Technology stocks recently experienced a “very tough and brutal” trading day, with shares of several leading companies seeing significant pullbacks. However, Dan Ives, an analyst at investment bank Wedbush, and his team point out that this sell-off precisely offers investors a buying opportunity. Although short-term market sentiment has been affected by a risk-off tendency, putting pressure on AI-related stocks such as Tesla (TSLA), Microsoft (MSFT), Palantir (PLTR), and Nvidia (NVDA), technology stocks still possess strong growth potential in the long run.

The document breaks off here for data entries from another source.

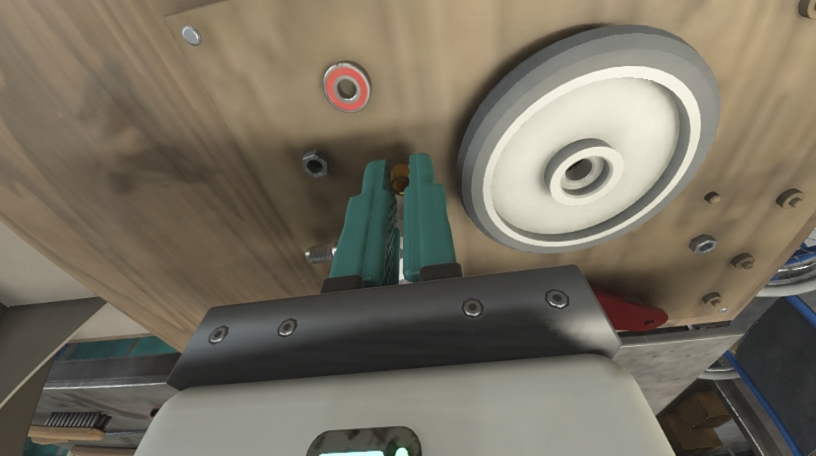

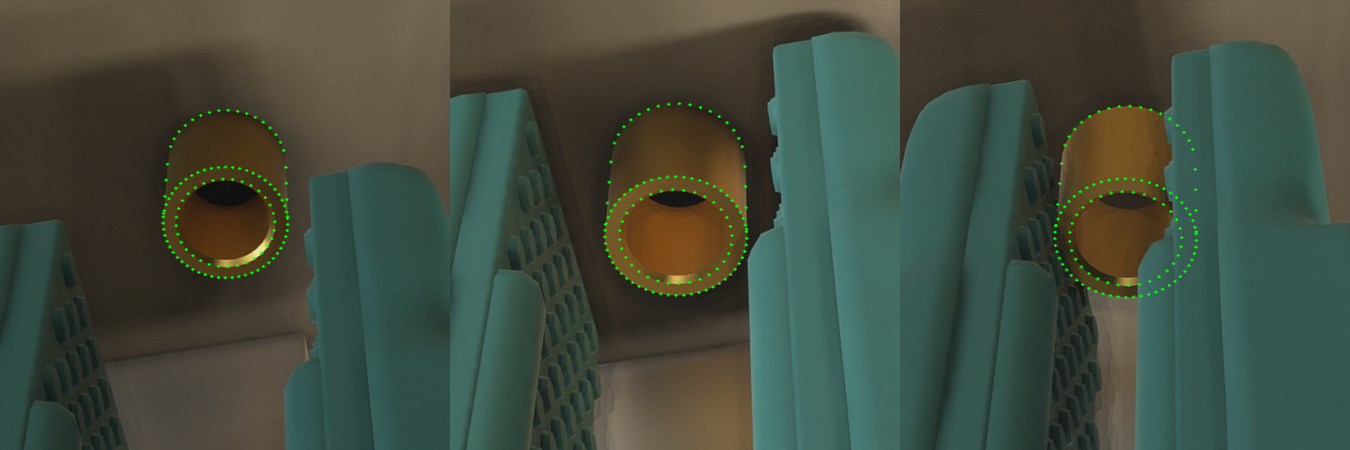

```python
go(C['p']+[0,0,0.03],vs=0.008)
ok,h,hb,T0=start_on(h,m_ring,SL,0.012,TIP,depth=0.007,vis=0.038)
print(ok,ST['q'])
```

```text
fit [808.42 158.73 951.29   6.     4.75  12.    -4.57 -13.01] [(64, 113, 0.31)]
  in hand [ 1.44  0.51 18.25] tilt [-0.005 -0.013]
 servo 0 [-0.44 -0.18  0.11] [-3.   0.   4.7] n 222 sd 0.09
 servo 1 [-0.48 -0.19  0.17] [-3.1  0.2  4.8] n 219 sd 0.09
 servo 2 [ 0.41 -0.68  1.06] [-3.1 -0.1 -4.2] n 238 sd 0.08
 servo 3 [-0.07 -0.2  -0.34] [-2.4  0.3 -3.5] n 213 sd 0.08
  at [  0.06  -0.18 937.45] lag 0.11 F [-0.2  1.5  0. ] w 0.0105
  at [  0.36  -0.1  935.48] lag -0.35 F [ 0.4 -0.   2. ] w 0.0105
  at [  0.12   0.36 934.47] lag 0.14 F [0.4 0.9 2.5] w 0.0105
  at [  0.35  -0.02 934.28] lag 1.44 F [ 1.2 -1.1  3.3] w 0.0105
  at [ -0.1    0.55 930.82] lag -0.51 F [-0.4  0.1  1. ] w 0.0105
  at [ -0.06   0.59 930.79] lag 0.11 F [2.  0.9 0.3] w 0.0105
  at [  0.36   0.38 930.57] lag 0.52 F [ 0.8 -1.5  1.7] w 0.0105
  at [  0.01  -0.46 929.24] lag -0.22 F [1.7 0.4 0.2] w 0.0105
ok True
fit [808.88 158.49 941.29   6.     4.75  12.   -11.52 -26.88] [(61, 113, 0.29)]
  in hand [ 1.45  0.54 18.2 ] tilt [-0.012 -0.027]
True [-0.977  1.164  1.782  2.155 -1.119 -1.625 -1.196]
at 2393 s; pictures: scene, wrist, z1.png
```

The recent volatility in technology stocks began weeks ago with the start of the earnings season. For instance, after Palantir reported growth data that far exceeded expectations, its stock price encountered selling, reflecting the complexity of market sentiment. Furthermore, short-sellers’ talk of an “AI bubble,” concerns about Nvidia’s business in China, and well-known investor Michael Burry’s short-selling activities have further exacerbated market anxiety. But Wedbush believes this is merely short-term panic and expects technology stocks to achieve significant gains for the remainder of the year. Their core rationale is that the artificial intelligence revolution is driving multiple rounds of derivative effects on both the consumer and enterprise ends, and capital will continue to flow into this sector.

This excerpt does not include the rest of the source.